Chapitre 39 : in fine

Un grand et bel appartement tout blanc, où nous étions reçus dans le midi. 

Assise face à la mer : me parvenaient les clameurs et les rires des enfants,

Les miens étaient là-bas dans l’eau à s’ébrouer. 

J’étais privée de baignade, cet été-là. Je lisais la biographie d’un grand homme dont l’énergie et celle de son épouse me fascinaient. Ma vie était bien pauvrette, face aux leurs ! 


J’ai lu quelque part : 

« Si votre mission est d’être balayeur de rue, vous devez balayer les rues dans le même esprit que Michel-Ange lorsqu’il peignait ses toiles (…) Vous devez balayer les rues d’une façon tellement parfaite que chaque passant puisse dire: « Ici, c’est un grand balayeur qui a travaillé ; il a bien accompli sa tâche! » 

« Si tu ne peux être pin au sommet du coteau, sois broussaille dans la vallée, mais sois la meilleure petite broussaille au bord du ruisseau. »


Cela me rappelait Jacques, un professeur d’aquagym extraordinaire, appliqué, dynamique et drôle, qui savait faire sauter, danser, chanter et surtout rire dans le bassin des hordes de Parisiennes replètes et joyeuses. Je l’ai retrouvé avec émotion, d’une piscine à l’autre, prenant de l’âge mais toujours aussi pittoresque et tonique. 

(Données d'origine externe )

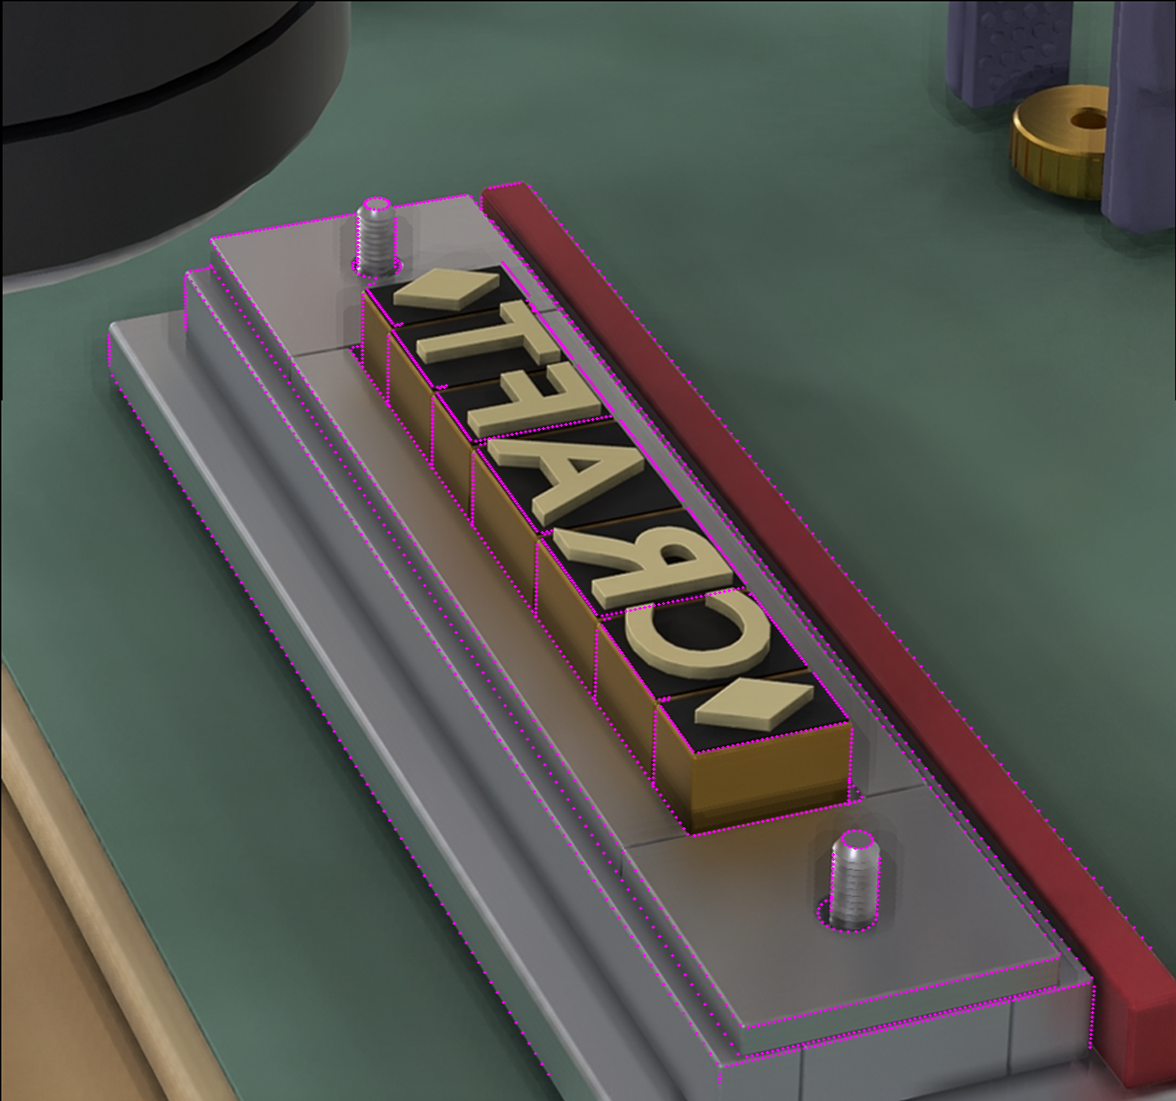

(Si, dans son style, quelqu’un  montait un cours de danse disco pour remonter le moral des troupes de cancéreuses, ce serait un énorme progrès. J’ai rêvé de pouvoir me déhancher sur du Boney M musique à fond plutôt que de lever péniblement ma cuisse lors de monotones séances d’abdo-fessiers.) 

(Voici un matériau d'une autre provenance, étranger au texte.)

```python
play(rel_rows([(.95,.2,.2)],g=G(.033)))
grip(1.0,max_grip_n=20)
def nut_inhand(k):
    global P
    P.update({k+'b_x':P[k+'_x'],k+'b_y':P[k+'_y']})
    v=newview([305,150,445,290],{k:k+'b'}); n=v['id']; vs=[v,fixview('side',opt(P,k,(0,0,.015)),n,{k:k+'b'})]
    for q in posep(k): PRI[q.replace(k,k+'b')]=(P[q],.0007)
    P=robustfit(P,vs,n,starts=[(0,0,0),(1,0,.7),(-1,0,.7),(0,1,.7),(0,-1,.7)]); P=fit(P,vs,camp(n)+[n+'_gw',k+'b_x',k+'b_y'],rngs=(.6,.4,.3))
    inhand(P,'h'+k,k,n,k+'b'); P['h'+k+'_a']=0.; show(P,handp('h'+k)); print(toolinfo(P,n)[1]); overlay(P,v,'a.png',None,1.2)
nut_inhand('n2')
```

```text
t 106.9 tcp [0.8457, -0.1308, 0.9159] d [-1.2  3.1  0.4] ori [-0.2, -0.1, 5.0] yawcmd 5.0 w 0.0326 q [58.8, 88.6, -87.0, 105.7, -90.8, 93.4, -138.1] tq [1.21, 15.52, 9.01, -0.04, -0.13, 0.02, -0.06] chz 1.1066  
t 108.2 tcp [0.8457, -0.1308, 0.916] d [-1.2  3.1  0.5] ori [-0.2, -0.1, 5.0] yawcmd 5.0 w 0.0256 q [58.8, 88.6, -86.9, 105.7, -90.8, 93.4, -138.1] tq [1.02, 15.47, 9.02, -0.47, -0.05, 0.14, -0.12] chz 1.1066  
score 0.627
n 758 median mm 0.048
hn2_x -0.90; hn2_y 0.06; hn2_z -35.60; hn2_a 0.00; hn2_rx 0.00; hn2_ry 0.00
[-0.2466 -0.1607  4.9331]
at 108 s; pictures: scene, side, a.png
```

Je me remémorais aussi des discours de départ en retraite en l’honneur de certains professeurs qui consacrent leur vie, modestement, à leurs élèves. 


Je repris le chemin de l’école, quelques mois plus tard. Parmi les marques d’affection et d’amitié, quelques traces d’indifférence. Retrouver ma place, tandis que l’on m’assurait que ma remplaçante avait été formidable... Partager à nouveau les tables de la cantine et les conversations ordinaires. 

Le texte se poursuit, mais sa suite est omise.